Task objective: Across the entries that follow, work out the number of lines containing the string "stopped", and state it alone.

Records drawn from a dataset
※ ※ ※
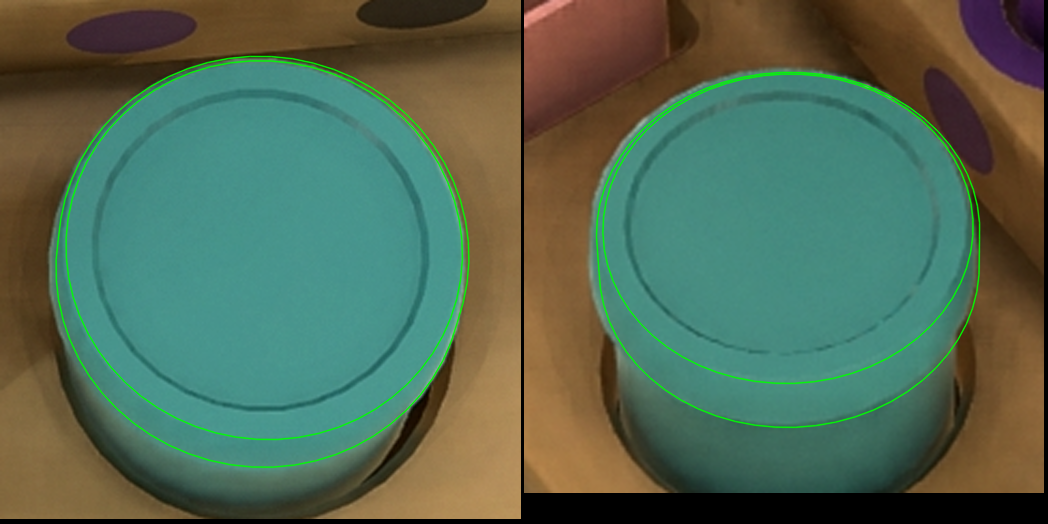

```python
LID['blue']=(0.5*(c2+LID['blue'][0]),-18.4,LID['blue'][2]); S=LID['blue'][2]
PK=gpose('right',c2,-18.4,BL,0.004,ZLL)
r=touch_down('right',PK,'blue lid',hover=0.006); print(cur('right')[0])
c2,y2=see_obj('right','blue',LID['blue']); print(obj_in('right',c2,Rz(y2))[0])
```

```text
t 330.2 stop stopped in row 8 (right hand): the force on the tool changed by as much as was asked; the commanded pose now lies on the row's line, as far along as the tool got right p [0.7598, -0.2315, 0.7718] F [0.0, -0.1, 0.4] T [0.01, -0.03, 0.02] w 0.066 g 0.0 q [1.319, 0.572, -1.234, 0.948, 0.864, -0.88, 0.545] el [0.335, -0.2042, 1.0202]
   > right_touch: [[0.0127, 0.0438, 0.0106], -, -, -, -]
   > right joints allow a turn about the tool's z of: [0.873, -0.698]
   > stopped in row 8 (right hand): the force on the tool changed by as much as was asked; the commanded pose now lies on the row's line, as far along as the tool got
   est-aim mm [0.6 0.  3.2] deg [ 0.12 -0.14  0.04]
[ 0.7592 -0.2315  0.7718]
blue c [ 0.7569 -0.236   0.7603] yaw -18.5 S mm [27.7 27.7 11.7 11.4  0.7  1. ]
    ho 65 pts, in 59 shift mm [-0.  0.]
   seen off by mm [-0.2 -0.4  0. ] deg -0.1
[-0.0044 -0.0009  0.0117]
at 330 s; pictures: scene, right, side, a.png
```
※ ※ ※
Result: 2